Any Need For AddEventListener() And AttachEvent() At All?
Nov 16, 2006
Today I have been testing the event models from Netscape 4.8 and IE 4
to the current crop of browsers. I'd like to write a small event
library similar in purpose to the Yahoo! UI event library but with less
features and code. The Yahoo! event library is one of the best
libraries in YUI but it still seems to me to have some confused
code...that or I'm still confused.
The Yahoo! UI library focuses on using addEventListener and
attachEvent. However, due to the click and dblclick bugs in Safari a
long legacy event workaround is included to use a Netscape4-type event
model for Safari. Something like this
var listeners = [function(event){}, function(event){}];
document.getElementById('blue').onmouseover = function(event) {
for (var i=0; i<listeners.length; i++) {
listeners[i](event);
}
};
With this above example, multiple handler functions can be fired for a
single event.

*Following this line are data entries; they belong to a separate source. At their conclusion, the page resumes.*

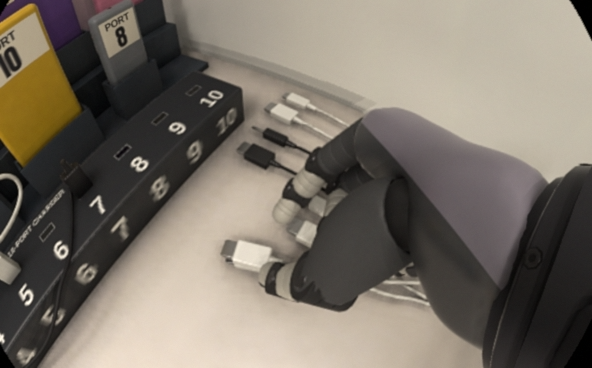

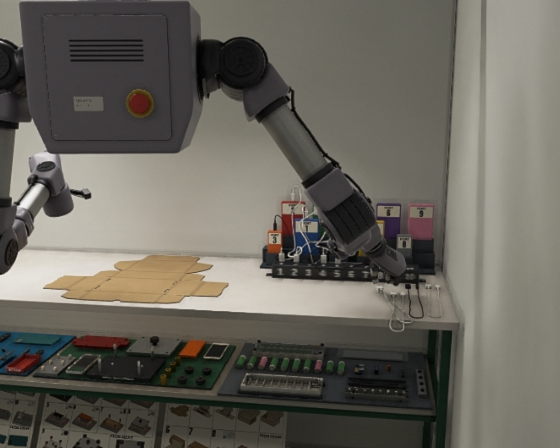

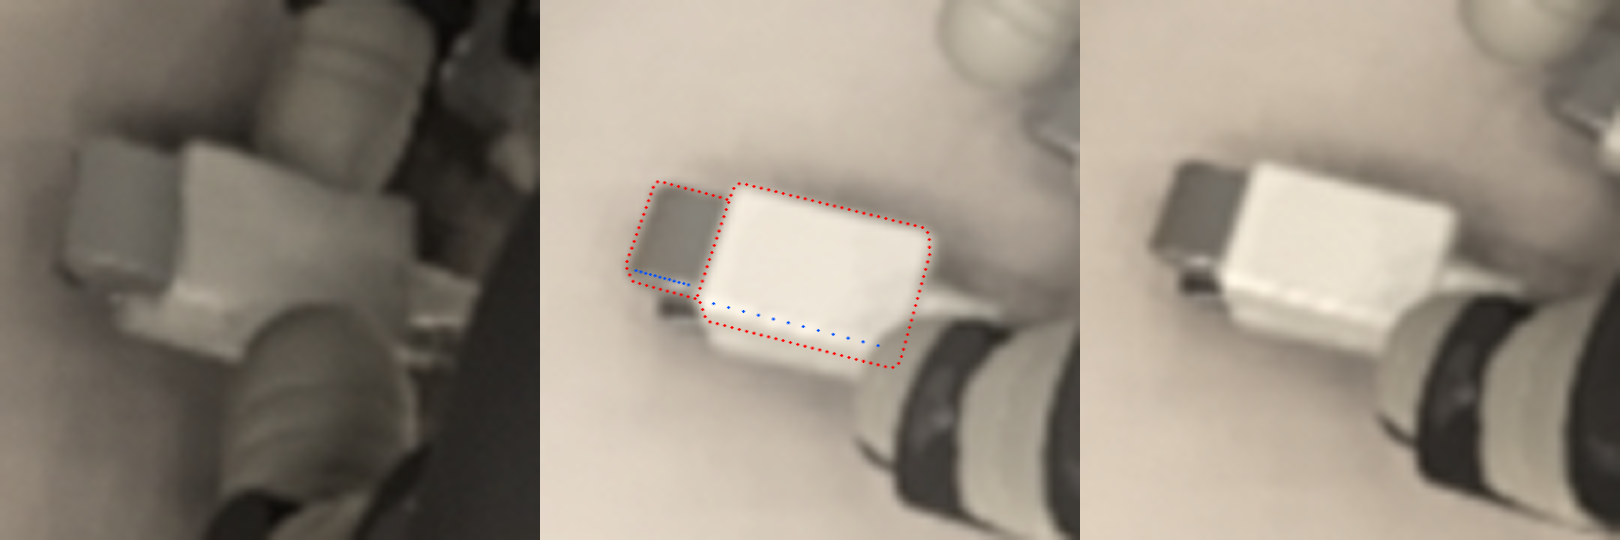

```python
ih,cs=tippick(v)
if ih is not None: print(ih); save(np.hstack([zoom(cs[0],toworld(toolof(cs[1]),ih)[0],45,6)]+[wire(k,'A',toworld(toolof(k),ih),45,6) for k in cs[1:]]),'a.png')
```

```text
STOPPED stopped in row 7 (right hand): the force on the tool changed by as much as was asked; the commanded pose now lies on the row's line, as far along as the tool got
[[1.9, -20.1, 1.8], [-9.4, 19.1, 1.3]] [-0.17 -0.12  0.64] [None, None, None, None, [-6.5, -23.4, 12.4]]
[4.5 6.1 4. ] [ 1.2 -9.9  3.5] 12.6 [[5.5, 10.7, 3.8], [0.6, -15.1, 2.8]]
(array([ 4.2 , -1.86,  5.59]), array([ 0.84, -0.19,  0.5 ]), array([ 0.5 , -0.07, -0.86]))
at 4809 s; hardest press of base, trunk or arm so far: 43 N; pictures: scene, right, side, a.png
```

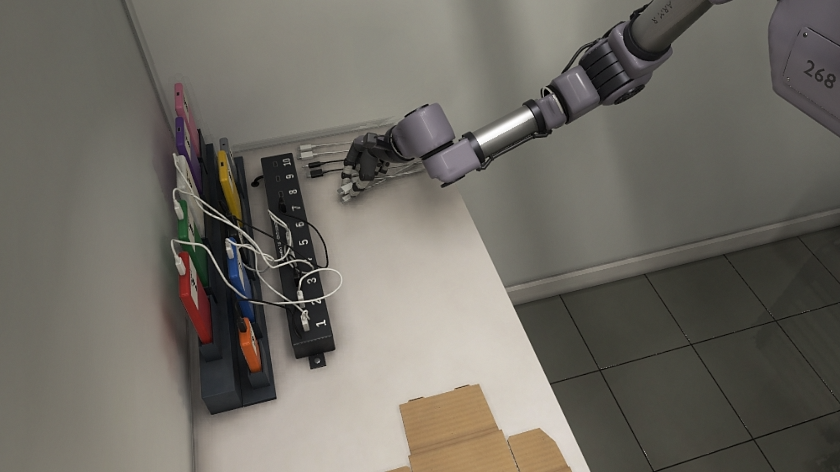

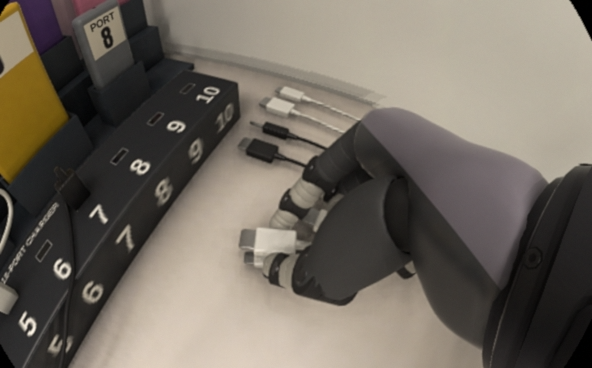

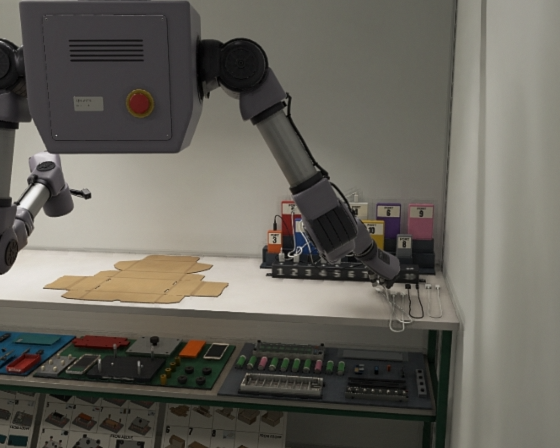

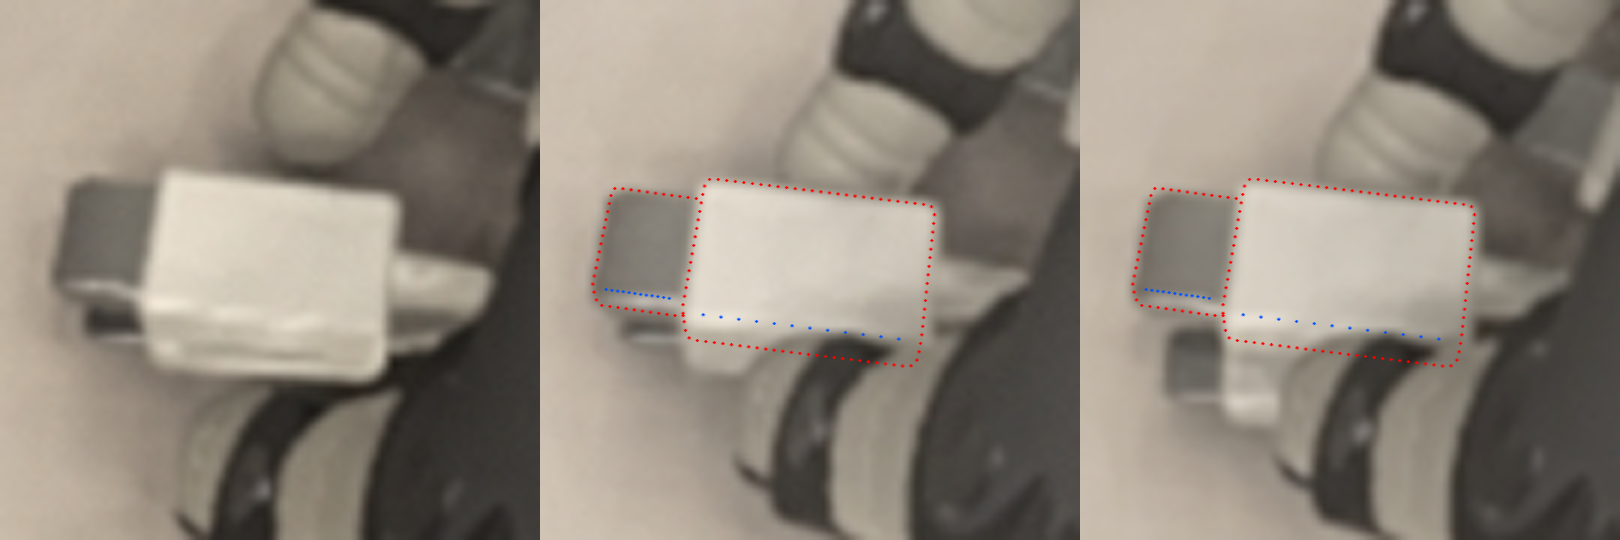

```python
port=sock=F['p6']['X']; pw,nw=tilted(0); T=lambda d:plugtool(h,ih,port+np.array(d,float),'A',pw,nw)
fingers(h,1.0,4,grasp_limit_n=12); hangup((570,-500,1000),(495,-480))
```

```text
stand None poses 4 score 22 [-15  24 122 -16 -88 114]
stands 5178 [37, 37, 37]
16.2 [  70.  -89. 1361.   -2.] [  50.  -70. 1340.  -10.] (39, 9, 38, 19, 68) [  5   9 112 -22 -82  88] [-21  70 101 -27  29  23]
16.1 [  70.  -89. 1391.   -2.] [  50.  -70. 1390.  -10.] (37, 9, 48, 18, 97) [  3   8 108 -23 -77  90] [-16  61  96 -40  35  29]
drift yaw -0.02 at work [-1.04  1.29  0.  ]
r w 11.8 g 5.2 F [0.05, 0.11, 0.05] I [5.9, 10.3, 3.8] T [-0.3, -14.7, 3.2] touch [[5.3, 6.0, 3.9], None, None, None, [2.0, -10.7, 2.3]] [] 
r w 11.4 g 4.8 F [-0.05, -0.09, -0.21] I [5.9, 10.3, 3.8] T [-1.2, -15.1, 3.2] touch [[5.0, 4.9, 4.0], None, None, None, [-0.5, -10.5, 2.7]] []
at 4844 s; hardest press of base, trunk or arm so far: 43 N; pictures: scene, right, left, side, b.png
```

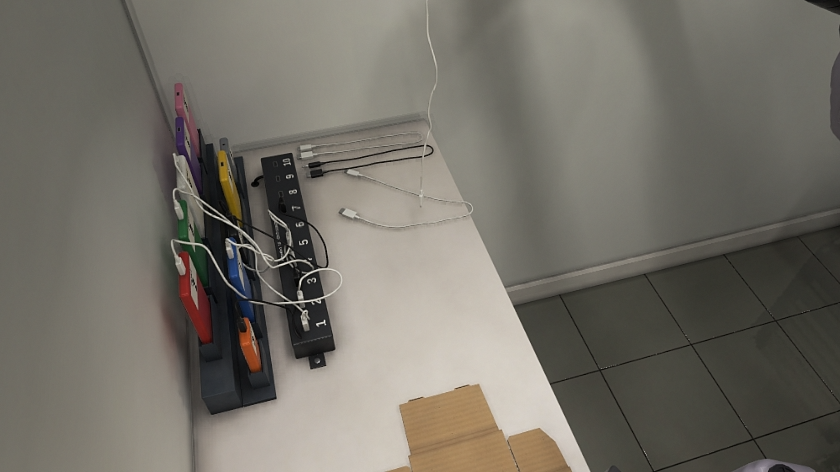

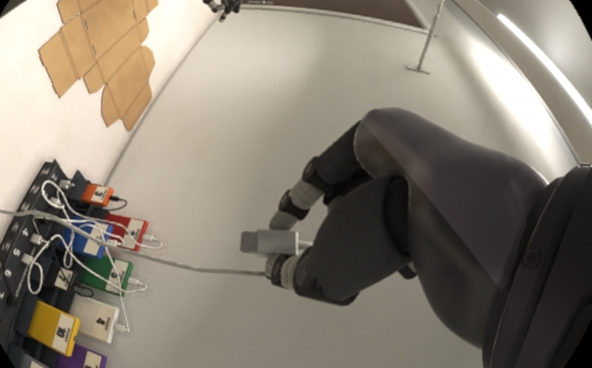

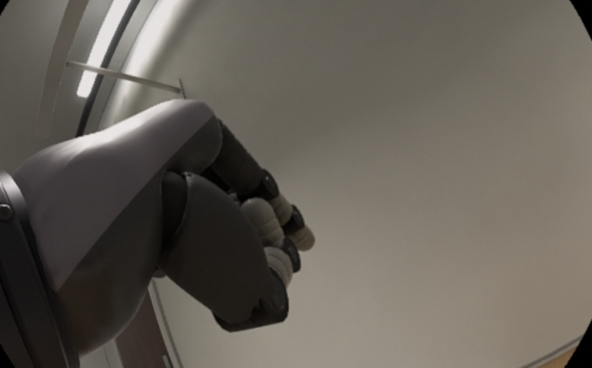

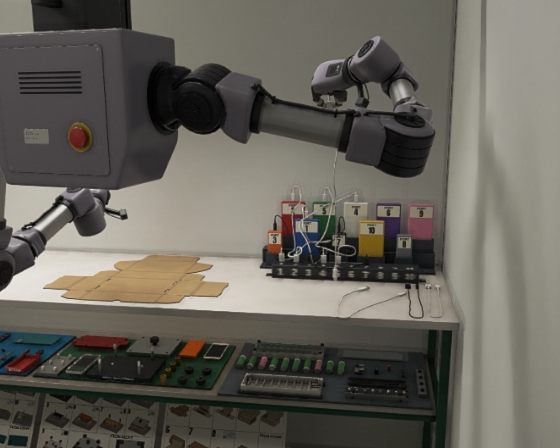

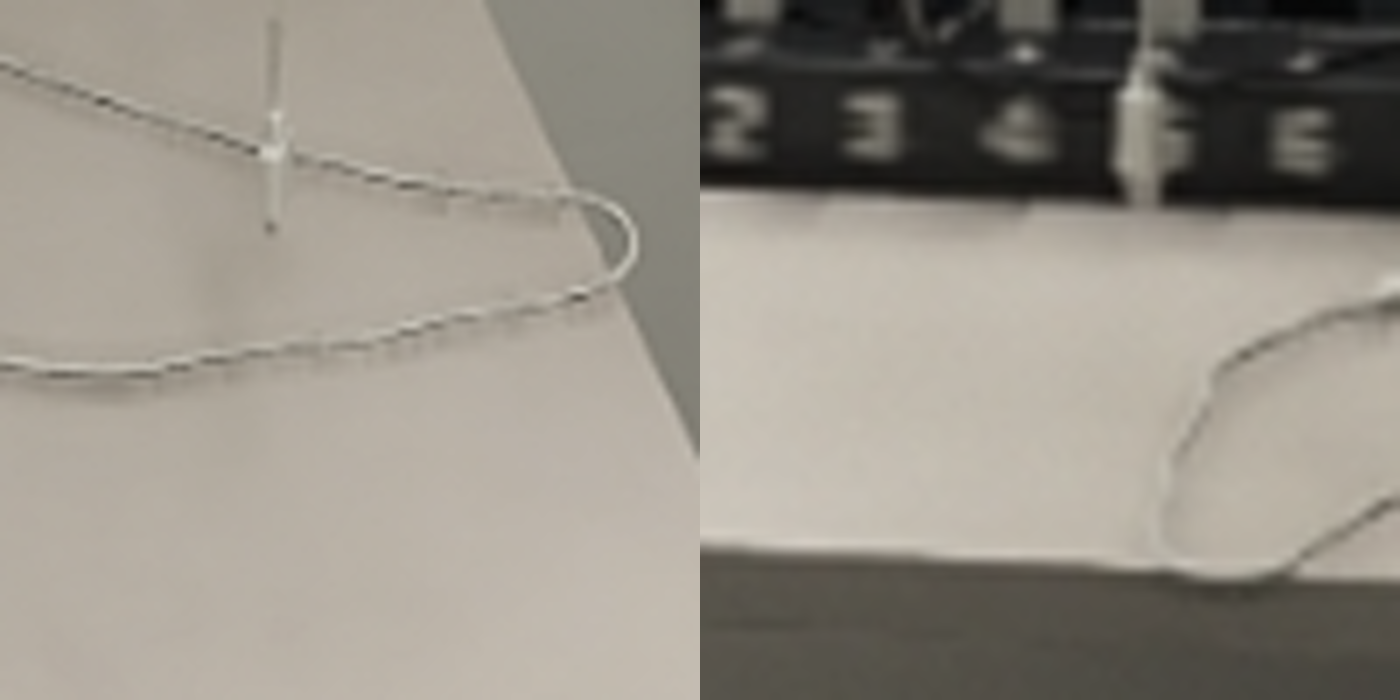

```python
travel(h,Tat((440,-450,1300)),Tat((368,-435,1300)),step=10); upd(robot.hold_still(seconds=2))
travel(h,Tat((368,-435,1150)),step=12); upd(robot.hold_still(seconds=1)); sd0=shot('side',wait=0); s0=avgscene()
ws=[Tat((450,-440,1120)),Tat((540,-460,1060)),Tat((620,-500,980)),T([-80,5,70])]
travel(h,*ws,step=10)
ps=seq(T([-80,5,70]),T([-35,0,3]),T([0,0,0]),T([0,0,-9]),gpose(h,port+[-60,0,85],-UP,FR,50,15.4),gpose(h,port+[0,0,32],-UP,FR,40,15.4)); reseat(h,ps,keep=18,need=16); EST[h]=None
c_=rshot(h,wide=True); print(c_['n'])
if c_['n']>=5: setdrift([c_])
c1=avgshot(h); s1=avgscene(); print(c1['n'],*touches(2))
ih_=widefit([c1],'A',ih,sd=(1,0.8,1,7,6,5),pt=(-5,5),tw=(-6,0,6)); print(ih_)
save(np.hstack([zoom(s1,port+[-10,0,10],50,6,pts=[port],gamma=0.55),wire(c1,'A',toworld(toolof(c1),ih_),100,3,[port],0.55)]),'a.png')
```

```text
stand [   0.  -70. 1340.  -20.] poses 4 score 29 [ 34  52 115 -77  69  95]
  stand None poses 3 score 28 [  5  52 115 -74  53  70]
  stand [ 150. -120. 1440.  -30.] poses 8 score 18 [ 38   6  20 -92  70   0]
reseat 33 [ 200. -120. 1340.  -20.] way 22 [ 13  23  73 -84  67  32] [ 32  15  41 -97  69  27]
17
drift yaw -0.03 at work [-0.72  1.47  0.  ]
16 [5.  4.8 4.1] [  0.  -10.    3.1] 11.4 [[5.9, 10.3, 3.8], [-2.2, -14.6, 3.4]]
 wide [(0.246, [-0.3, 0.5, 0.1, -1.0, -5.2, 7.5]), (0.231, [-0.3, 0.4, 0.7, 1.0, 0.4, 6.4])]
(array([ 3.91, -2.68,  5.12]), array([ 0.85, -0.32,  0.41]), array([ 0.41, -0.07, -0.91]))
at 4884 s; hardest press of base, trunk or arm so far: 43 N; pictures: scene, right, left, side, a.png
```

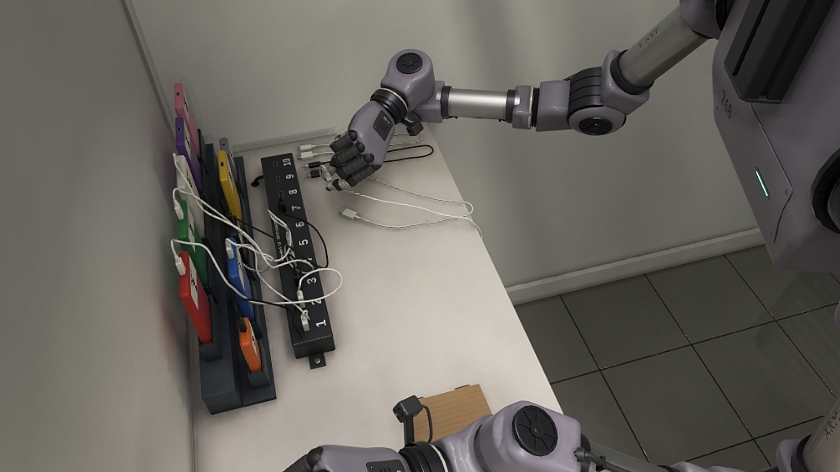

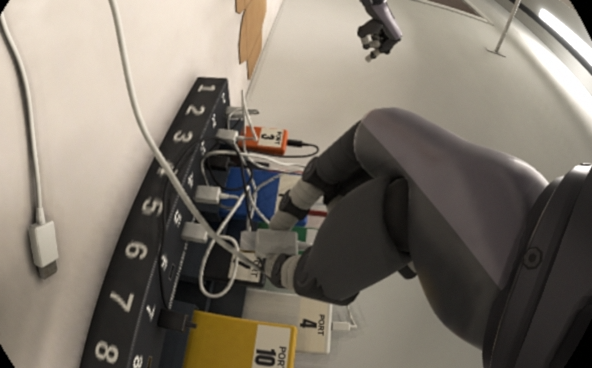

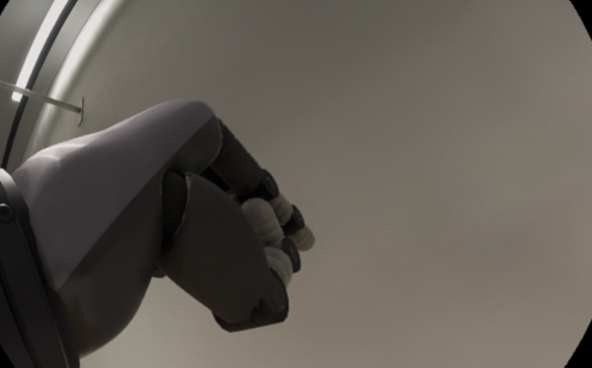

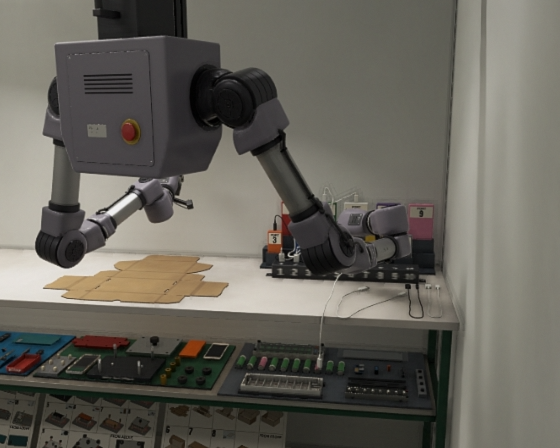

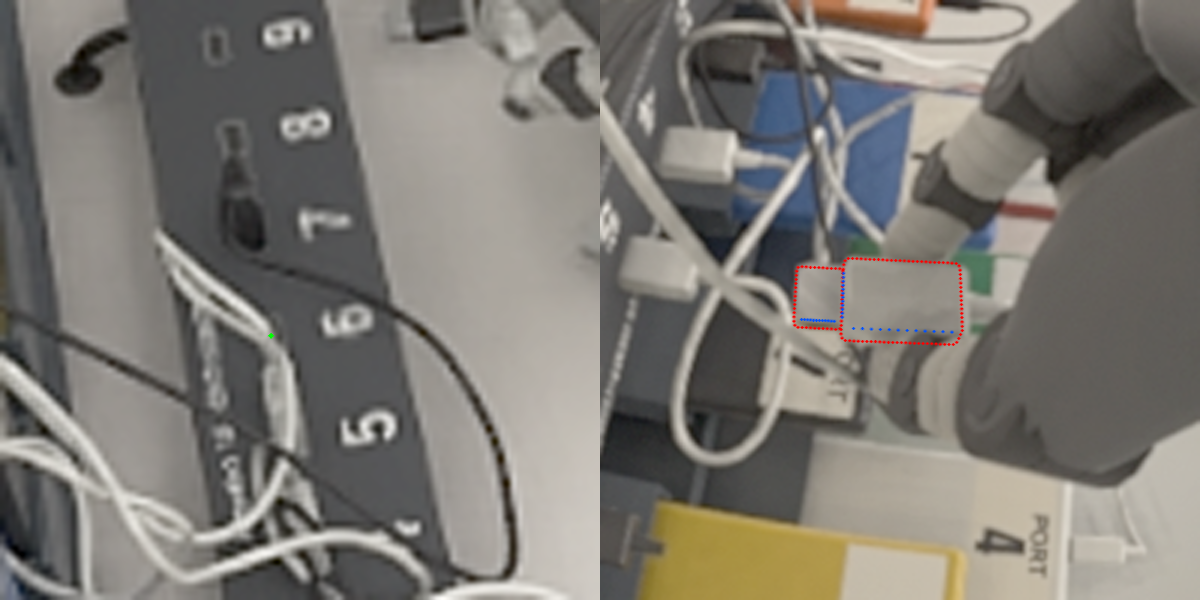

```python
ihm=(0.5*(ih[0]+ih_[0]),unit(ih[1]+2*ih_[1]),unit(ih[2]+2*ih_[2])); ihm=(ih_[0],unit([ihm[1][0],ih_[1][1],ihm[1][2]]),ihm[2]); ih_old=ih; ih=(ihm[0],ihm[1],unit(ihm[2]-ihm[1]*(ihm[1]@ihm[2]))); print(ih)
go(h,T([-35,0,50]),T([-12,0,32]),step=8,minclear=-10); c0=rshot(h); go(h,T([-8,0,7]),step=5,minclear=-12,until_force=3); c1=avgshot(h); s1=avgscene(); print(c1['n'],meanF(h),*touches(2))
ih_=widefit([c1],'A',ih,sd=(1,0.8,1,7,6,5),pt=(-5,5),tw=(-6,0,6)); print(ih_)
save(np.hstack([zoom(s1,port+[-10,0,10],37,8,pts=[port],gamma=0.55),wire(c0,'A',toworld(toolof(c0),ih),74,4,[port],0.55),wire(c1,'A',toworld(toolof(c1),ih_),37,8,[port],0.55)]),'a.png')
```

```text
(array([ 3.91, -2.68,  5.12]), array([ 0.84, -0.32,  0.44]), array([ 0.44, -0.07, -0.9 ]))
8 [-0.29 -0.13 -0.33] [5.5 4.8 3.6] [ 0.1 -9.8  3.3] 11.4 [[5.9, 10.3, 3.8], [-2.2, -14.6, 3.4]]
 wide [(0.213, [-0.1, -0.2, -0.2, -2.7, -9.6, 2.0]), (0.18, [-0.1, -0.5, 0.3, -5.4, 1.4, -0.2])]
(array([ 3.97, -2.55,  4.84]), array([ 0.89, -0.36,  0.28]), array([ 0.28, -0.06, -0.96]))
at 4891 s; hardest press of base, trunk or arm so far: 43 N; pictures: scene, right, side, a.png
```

I imagine that this is an old trick that has been around
for a long time, yes?
With all the new browsers I tested with this legacy workaround, the
listener handlers can use event.stopPropogation() or
event.cancelBubble=true and they work as desired. The handler functions
can also use event.preventDefault() and event.returnValue=false and
they too work. These seem to work because the event object passed to
the handlers is a modern event object and not one from Netscape4.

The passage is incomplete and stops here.